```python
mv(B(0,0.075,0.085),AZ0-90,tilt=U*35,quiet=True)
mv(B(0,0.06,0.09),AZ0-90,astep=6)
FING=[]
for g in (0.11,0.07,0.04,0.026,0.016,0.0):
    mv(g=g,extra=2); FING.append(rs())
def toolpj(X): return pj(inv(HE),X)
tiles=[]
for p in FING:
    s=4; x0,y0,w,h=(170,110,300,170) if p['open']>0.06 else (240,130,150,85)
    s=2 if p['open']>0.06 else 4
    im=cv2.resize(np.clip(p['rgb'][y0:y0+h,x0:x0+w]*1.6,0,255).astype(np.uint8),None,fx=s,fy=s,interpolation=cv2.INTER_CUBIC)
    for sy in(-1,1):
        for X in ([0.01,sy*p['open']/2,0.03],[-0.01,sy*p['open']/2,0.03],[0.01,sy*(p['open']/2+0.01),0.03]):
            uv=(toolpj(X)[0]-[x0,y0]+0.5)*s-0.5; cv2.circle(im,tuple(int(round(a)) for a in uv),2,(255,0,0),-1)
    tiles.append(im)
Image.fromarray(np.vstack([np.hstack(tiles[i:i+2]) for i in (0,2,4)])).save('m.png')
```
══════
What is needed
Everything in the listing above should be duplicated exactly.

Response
```python
mv(B(0,0.075,0.085),AZ0-90,tilt=U*35,quiet=True)
mv(B(0,0.06,0.09),AZ0-90,astep=6)
FING=[]
for g in (0.11,0.07,0.04,0.026,0.016,0.0):
    mv(g=g,extra=2); FING.append(rs())
def toolpj(X): return pj(inv(HE),X)
tiles=[]
for p in FING:
    s=4; x0,y0,w,h=(170,110,300,170) if p['open']>0.06 else (240,130,150,85)
    s=2 if p['open']>0.06 else 4
    im=cv2.resize(np.clip(p['rgb'][y0:y0+h,x0:x0+w]*1.6,0,255).astype(np.uint8),None,fx=s,fy=s,interpolation=cv2.INTER_CUBIC)
    for sy in(-1,1):
        for X in ([0.01,sy*p['open']/2,0.03],[-0.01,sy*p['open']/2,0.03],[0.01,sy*(p['open']/2+0.01),0.03]):
            uv=(toolpj(X)[0]-[x0,y0]+0.5)*s-0.5; cv2.circle(im,tuple(int(round(a)) for a in uv),2,(255,0,0),-1)
    tiles.append(im)
Image.fromarray(np.vstack([np.hstack(tiles[i:i+2]) for i in (0,2,4)])).save('m.png')
```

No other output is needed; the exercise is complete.